Fuera Espana

“Si cela se trouve, les Espagnols auraient aimé aujourd’hui réoccuper tout le nord du Maroc, voire le pays tout entier“. C’est en ces termes qu’un ministre marocain, qui a requis l’anonymat, nous a commenté l’équipée militaire espagnole sur l’îlot de Persil, mercredi 17 juillet à l’aube. Par cette déclaration, notre interlocuteur voulait mettre en exergue l’esprit colonialiste de Madrid qui dénie à son voisin du sud jusqu’à sa souveraineté sur ses territoires.

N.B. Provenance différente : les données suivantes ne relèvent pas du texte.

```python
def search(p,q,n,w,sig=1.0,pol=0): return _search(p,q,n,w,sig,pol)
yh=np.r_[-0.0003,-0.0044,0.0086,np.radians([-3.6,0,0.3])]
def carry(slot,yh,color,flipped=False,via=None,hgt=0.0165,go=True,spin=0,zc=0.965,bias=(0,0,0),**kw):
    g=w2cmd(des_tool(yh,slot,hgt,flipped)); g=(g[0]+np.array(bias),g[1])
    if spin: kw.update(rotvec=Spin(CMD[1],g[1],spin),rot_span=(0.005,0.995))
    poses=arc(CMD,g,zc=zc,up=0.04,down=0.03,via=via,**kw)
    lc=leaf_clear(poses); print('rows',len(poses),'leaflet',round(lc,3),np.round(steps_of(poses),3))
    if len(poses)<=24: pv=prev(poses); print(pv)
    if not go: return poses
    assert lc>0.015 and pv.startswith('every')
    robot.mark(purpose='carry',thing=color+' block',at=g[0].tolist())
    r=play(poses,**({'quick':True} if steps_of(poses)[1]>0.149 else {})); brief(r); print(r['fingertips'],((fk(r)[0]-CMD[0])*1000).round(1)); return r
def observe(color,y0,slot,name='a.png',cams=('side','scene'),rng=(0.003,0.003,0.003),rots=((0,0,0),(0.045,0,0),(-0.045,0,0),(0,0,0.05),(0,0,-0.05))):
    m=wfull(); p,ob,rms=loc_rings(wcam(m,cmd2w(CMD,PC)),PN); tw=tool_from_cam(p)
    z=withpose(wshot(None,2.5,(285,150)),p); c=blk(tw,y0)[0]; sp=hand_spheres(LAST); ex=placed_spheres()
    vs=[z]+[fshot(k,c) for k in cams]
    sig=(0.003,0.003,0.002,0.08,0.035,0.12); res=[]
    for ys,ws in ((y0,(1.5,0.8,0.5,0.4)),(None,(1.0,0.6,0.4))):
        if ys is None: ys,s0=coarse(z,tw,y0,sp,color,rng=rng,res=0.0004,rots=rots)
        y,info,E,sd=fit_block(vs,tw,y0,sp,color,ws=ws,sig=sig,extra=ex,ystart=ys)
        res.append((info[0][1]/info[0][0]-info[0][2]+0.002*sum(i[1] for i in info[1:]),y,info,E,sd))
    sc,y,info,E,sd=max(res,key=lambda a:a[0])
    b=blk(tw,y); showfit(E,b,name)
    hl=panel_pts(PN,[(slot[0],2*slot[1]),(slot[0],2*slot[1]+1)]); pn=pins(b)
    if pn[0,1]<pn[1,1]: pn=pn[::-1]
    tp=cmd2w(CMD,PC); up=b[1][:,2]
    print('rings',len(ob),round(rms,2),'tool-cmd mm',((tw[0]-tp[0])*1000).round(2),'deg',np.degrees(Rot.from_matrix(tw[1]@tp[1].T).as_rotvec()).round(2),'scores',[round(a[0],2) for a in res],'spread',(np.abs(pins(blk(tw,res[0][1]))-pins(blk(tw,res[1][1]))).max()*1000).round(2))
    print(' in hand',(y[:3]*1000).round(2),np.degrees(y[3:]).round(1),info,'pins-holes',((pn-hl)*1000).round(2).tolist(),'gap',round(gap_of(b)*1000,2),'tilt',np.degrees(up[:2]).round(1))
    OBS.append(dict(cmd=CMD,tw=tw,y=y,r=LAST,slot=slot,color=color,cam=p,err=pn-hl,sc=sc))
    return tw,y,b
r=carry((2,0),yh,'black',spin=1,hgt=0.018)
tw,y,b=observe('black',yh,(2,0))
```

L’épisode conflictuel de Leïla en est la parfaite illustration. N’y a t-il pas quelque provocation à envoyer des sous-marins, des hélicoptères et des porte-avions pour déloger les 6 soldats marocains qui campaient sur l’île depuis le 11 juillet ? Si ce n’est pas un acte de guerre, cela y ressemble beaucoup. En tout cas, la réaction espagnole est disproportionnée. Tant qu’à militariser une affaire qui ne le mérite pas, autant déployer de gros moyens militaires, c’est la méthode choisie par les autorités espagnoles. Objectif: intimider le Maroc. Le tétaniser. Que personne ne bouge. Nous sommes les plus forts.
L’Espagne de José Maria Aznar a réussi contre toute logique à mobiliser l’opinion de son pays et la communauté européenne contre son voisin. Là aussi, les objectifs sont inavoués : stigmatiser le Royaume dans une tentative de le faire apparaître comme un agresseur et un violeur des accords de bon voisinage. D’un côté le bon (Madrid) et de l’autre le méchant (Rabat). Il suit de là une stratégie d’instrumentalisation du litige de l’îlot par le gouvernement Aznar qui voulait justifier toute la tension sur les autres dossiers (pêche, émigration clandestine notamment).
Une tension qui est allée crescendo jusqu’à atteindre son point d’orgue avec le rappel par Rabat en octobre dernier de l’ambassadeur du Maroc en Espagne Abdesslam Baraka. Madrid, elle, maintiendra son ambassadeur en poste avec comme consigne de faire le service minimum. Le diplomate ne sera rappelé en consultation dans son pays, qu’à la faveur de l’affaire Leïla, quelques heures avant l’invasion de l’îlot par les forces armées espagnoles. C’est la rupture des relations diplomatiques. Le Maroc et l’Espagne sont quitte.